For starters, Boggs is an enthusiastic fan of Obamacare, unlike millions of Americans who have struggled to pay its ever rising premiums. Boggs is obviously entitled to her opinion, but given her book-length canvas, her case could have been strengthened by acknowledging that detractors have at least a few valid points.

Elsewhere, Boggs champions the choice to be child free and writes approvingly of Paul Ehrlich’s “The Population Bomb,” saying “Zero population growth: there is something elegant about that math.” Boggs may deeply believe these things. However, such positions strike discordant notes in a book that follows her own years-long struggle to become a parent, encapsulated by Boggs’ noting at one point: “[H]aving a child was something I’d always taken for granted, it was difficult to imagine or understand my life without that experience.”

Much Ado About Israel

Most alienating for this reader, though, was Boggs’ extended tangent about Israel. Boggs disapproves of Israel’s surrogacy laws, so she concludes that Israel is LGBTQ unfriendly. That struck me as both overly simplistic and unfair.

First, surrogacy laws are currently in flux, as scientific and moral considerations are weighed in public policy debates worldwide. In Israel in particular, there is reason to think that surrogacy laws could be liberalized in the near future, which would presumably please Boggs.

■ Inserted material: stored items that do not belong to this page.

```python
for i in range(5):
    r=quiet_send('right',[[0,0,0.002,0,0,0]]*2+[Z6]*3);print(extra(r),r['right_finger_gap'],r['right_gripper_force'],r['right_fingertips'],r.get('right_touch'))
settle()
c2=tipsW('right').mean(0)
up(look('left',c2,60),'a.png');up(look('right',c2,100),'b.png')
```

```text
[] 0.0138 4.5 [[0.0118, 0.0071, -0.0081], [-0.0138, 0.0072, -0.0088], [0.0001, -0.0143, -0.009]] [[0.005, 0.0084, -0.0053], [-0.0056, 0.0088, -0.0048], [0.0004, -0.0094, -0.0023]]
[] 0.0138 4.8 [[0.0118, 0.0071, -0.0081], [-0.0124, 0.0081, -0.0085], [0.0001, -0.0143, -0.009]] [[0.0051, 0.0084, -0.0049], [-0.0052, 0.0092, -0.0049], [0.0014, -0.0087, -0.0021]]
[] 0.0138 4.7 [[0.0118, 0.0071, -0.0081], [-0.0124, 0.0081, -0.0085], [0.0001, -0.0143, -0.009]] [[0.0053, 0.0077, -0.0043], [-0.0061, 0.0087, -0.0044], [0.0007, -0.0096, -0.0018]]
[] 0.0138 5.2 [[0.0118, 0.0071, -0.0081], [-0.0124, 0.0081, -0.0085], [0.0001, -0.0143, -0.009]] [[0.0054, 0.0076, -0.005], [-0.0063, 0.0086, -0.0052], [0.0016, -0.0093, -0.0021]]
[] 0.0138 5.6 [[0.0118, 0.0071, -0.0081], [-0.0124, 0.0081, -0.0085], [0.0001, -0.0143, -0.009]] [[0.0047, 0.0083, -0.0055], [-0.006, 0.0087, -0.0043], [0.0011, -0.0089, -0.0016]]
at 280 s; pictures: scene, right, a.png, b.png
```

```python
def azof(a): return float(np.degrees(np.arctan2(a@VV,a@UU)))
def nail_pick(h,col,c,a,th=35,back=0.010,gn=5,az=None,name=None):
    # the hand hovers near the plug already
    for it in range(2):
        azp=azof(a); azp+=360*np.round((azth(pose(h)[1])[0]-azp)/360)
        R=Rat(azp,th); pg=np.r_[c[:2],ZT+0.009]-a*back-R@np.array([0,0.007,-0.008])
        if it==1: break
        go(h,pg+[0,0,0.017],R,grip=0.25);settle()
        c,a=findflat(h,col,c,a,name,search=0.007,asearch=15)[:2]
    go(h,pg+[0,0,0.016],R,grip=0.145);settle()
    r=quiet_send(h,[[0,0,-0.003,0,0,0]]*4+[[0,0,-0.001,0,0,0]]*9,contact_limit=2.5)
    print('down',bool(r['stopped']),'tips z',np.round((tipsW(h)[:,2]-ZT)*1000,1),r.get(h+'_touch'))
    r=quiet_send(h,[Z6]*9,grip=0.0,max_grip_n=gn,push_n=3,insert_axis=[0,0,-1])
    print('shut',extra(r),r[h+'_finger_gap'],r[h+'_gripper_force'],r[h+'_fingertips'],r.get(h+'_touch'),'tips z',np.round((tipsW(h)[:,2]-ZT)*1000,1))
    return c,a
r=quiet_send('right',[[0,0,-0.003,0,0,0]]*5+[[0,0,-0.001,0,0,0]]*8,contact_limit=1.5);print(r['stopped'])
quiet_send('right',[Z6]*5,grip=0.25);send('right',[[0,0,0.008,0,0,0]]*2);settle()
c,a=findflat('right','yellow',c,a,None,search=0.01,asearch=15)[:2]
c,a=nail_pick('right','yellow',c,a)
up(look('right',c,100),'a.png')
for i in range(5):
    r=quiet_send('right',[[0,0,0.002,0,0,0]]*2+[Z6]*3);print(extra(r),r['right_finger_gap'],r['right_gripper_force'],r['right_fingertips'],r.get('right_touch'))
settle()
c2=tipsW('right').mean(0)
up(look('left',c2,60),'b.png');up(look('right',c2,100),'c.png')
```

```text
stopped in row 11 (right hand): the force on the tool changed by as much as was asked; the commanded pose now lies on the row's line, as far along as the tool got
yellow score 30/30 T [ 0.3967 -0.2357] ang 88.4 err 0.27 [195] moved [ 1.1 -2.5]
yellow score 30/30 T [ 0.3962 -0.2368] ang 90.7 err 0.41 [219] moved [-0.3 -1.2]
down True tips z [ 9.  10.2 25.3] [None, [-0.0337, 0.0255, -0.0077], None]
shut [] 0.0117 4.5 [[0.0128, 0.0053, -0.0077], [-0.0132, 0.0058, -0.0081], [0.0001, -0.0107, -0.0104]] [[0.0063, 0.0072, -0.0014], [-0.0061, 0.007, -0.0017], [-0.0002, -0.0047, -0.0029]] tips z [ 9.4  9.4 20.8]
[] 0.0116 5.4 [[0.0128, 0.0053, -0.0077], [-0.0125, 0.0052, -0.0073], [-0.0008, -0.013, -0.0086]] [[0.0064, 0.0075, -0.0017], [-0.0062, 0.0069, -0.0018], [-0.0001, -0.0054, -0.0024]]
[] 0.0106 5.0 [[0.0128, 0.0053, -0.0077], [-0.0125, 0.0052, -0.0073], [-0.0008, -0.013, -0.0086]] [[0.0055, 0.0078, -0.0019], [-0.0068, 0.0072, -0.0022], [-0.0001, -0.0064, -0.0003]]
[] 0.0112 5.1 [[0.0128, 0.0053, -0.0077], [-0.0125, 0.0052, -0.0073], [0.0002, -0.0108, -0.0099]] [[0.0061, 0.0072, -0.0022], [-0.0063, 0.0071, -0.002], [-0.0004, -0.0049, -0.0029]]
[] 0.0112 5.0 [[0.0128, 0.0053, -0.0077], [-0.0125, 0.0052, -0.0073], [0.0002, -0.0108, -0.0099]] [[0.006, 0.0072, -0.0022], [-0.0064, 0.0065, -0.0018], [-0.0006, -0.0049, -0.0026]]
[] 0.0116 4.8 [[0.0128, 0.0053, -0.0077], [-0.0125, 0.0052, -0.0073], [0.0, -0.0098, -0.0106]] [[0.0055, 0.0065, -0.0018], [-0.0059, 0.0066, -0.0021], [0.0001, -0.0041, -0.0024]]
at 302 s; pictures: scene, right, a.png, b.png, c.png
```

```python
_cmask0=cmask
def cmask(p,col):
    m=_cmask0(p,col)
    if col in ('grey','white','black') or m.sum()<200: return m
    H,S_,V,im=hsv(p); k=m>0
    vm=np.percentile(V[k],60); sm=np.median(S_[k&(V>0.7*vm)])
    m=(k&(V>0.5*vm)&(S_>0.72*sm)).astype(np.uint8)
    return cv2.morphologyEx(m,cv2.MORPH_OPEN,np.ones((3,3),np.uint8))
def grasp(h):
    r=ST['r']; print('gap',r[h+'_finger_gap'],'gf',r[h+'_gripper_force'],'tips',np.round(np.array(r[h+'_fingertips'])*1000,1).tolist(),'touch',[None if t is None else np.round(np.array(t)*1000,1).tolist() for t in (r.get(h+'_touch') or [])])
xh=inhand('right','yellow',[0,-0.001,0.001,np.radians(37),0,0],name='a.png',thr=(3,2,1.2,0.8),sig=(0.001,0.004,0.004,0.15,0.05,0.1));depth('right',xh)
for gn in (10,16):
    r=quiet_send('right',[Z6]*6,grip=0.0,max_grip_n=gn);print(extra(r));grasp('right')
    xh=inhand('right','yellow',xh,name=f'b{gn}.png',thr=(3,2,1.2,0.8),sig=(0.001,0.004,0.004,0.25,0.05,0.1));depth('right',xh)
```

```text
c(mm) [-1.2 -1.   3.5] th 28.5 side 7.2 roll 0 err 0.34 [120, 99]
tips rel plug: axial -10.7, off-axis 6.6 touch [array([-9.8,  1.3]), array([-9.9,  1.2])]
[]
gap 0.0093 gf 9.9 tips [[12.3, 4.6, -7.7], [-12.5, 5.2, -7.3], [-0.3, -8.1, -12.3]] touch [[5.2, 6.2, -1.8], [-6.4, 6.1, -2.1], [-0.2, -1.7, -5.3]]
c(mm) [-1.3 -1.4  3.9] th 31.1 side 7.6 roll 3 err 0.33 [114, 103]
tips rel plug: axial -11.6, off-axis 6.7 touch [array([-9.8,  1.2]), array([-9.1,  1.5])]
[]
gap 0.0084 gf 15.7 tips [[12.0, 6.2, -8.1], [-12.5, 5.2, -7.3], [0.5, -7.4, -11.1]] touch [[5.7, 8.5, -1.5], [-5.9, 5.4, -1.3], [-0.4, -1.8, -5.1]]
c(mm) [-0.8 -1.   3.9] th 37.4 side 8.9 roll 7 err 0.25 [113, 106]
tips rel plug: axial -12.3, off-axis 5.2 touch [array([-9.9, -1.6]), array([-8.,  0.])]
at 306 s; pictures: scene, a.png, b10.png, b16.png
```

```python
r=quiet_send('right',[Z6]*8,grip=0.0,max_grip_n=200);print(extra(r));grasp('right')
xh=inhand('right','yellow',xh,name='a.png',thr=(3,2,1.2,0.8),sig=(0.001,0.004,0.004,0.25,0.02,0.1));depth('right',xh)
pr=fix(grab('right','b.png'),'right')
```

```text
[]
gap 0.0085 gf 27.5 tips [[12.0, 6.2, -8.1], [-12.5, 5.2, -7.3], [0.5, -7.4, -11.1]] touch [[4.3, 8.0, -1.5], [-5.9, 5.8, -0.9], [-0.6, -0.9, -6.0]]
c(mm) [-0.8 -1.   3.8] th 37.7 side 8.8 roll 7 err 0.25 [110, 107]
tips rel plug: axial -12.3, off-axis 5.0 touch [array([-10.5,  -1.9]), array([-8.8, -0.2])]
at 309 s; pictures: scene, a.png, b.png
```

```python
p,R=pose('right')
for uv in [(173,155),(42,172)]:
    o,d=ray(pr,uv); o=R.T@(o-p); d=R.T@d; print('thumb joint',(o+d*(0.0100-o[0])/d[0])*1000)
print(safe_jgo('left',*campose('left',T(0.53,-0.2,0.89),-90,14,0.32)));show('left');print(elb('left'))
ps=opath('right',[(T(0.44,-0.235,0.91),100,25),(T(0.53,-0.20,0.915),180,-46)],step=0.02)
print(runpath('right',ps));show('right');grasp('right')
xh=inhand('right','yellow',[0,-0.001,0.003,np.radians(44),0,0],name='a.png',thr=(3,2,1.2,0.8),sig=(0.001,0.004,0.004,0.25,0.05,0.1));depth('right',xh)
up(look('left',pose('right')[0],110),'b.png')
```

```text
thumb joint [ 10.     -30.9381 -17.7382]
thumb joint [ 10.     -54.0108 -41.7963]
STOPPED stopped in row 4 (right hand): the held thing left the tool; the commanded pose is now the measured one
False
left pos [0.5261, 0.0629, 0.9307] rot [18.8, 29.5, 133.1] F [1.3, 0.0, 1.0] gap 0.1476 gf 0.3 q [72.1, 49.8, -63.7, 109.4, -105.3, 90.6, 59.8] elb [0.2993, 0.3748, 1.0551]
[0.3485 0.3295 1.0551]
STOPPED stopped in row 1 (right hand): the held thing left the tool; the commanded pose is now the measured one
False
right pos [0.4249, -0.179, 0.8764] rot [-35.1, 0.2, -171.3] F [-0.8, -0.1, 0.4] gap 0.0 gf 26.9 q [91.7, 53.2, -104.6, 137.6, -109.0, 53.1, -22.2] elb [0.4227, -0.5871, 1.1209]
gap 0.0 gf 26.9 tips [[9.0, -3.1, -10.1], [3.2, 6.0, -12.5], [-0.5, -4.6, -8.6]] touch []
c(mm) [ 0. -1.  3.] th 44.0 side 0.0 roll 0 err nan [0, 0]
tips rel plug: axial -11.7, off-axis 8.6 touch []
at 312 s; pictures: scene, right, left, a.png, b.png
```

Second, there are 72 nations where it remains illegal to participate in same-sex sex, and “13 countries, [including several of Israel’s regional neighbors, where] being gay or bisexual is punishable by death. Meanwhile, Tel Aviv is the only Middle Eastern locale that is regularly listed among the world’s most gay friendly cities.

Boggs’ sustained criticism of Israel is also surprising in light of her chapter cataloguing American states’ varied health care coverage for infertility and IVF treatments. Boggs praises Massachusetts for easing the worries of those dealing with infertility because it makes IVF treatments more affordable. Of course, Israel is incredibly generous to its citizens, financing up to eight rounds of IVF for eligible women. The cost and quality of Israeli IVF are also appealing enough to draw many would-be parents from abroad.

In the end, Boggs’ book is imperfect, but it’s still a worthwhile contribution to the public conversation we should be having about infertility. Here’s hoping that more continues to be written and publicly shared on the topic, reflecting the experiences of more and more families—traditional believers, social conservatives, and the apolitical included.

This article appeared in The Federalist.